Le Mahâbhârata (traduction Fauche)/Tome 6/a mes lecteurs

Traduction par Hippolyte Fauche.
(tome 6p. v-viii).

À MES LECTEURS.

Vous n’avez pas augmenté en nombre ! Deux cent quinze vous étiez, quand je commençai ce volume, deux cent quinze vous retrouvé-je en ce moment où je le termine.

Ainsi, je vais de tome en tome accroissant entre mes mains les exemplaires de cette bibliothèque invendable ; il me faut un vaste local pour les conserver tous ; il me faudrait vingt-cinq ou trente années d’existence pour en voir le complet écoulement. Ma brillante santé, il est vrai, me permet d’espérer que j’achèverai cette longue traduction, mais, rien au-delà ; et, quand ma débile main aura mis d’une manière absolue au bas de cet immense ouvrage le mot FIN, commenceront ces nouvelles destinées, que Dieu ouvre à mon âme sous un autre mode de l’existence.

Permettez-moi d’appeler vos sympathies, votre bienveillance, vos soins protecteurs, sur ce jeune enfant de mes travaux, qui est implumis, comme dirait Virgile, qui ne se soutient pas encore sur ses pieds, et qui fait tomber de son gosier, pour appeler sa nourriture, des sons inarticulés, où l’on ne peut reconnaître les rudiments des chants, qui seront peut-être un jour ceux de la fauvette ou du rossignol.

Vous êtes tous des personnages importants, vous occupez de hautes positions, vous habitez de grandes villes, vos fonctions vous mettent en rapport journalier avec ses principaux habitants. Que chacun de vous emploie donc ses efforts obligeants pour me faire demander par la Bibliothèque publique de sa ville un exemplaire de mon Mahâ-Bhârata. Qu’on s’adresse à moi directement ; évitons les intermédiaires. Je ferai à la cité la remise que l’on accorde aux agents de la librairie : 6 fois 6 font 36 [1]. Quelle ville n’a pas dans son budget cette modique somme à sa disposition ?

Vous savez qu’il me reste 85 exemplaires à placer ; et Dieu veuille qu’il n’y en ait pas davantage par suite du naufrage trop connu de l’un de mes dépositaires !

Il serait fâcheux, je ne dirai pas que cette traduction restât inachevée, — je ne suis pas homme, je le répète, à renoncer, sans que j’y aie mis la fin, à une chose commencée, — mais que je n’eusse pas, une fois serré la plume entre mes doigts, l’esprit exempt de soucis, libre d’inquiétudes, vide de toute incertitude sur les destinées matérielles de mon livre.

Dans ce volume, qui est le tiers de l’ouvrage, du moins, n’avons-nous rien passé d’essentiel ; nous avons traduit tout exactement, si ce n’est quelques-unes de ces interpellations si ordinaires, trop fréquentes même : Sire, ou plutôt roi, Bharatide, à le plus grand des Bharatides, ô le plus excellent des rois, Indra des rois, lion des rois, taureau des hommes, tigre des rois, ô le plus vaillant de tous ceux, qui portent les armes, ô le plus saint de tous les anachorètes, souverain de la terre, monarque des hommes, ô le plus vertueux ou le plus vigoureux des Pândouides ou des fils de Kourou ; apostrophes, dont la multiplicité ne déplaît pas, sans doute, à la politesse indienne, mais dont notre goût se fatigue bien vite et se dégoûte comme d’une inutile redondance.
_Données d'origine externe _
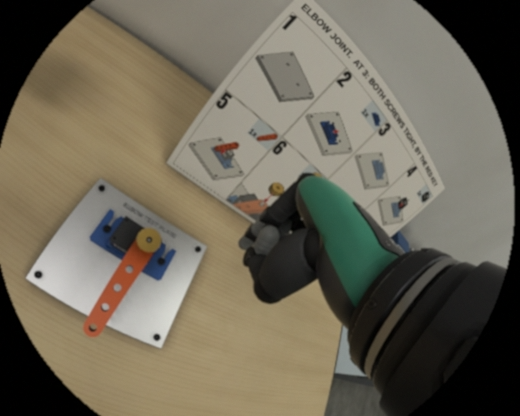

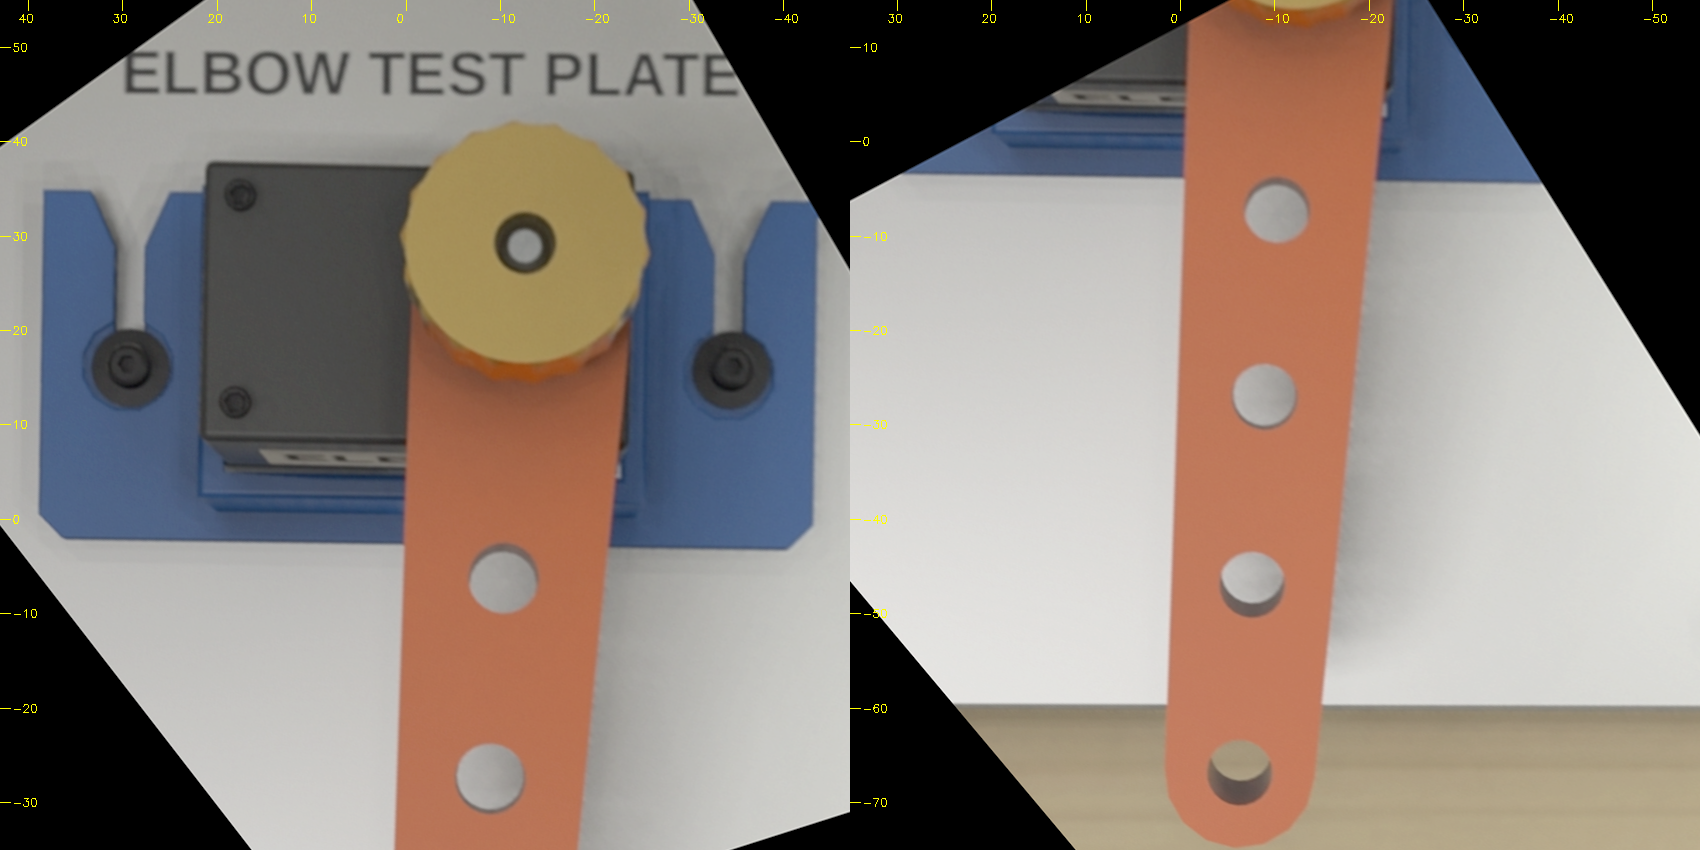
Aussi nous sommes-nous mis fort peu en peine de chercher si plusieurs ne nous avaient pas échappé, à notre insu ou même sciemment.
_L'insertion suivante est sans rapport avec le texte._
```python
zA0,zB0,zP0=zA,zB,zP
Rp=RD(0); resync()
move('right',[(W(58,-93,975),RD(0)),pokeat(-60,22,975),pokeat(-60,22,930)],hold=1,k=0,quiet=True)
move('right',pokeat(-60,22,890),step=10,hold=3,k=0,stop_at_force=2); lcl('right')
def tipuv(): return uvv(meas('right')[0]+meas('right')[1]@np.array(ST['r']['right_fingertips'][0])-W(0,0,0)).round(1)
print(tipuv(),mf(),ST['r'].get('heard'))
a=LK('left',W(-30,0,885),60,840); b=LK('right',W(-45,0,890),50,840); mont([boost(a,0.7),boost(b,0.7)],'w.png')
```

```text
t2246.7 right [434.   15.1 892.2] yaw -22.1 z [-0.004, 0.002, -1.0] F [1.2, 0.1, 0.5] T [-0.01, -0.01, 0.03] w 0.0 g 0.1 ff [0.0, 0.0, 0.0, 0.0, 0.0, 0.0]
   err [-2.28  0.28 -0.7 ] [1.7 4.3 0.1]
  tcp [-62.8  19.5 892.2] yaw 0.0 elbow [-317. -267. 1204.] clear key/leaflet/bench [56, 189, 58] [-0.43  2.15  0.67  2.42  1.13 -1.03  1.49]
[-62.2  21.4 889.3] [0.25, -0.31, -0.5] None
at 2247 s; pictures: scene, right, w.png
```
Enfin, nous avons senti le besoin d’un aide en certains passages, et nous avons fait venir de Londres le Commentaire de Nîlâkantha.

Cette dépense assez forte dans un ouvrage, qui, s’il ne coûte rien, ne rapporte également rien, témoigne du moins le respect, que nous portons à nos lecteurs, et le désir, que nous avons nous-mêmes d’élever cette œuvre au plus haut point de perfection, qu’il nous est possible d’atteindre.

Mais nous n’avons pas oublié qu’un poète veut être expliqué par un poète et qu’un commentateur n’est ordinairement qu’un grammairien froid, sec, étroit ; aussi n’avons-nous point enchaîné notre allure à ses pas, nous avons marché librement ; nous avons protesté quelquefois contre ses arrêts, et notre traduction fut assez osée de se décider sans orgueil pour ses propres jugements.

Hippolyte Fauche.

Parc du collège de Juilly, 1er décembre 1866.


  1. Les cinq premiers volumes sont estimés cinquante francs dans le catalogue de la Bibliothèque de feu M. Troyer (Voyez page 10 du catalogue extrait de la librairie Maisonneuve).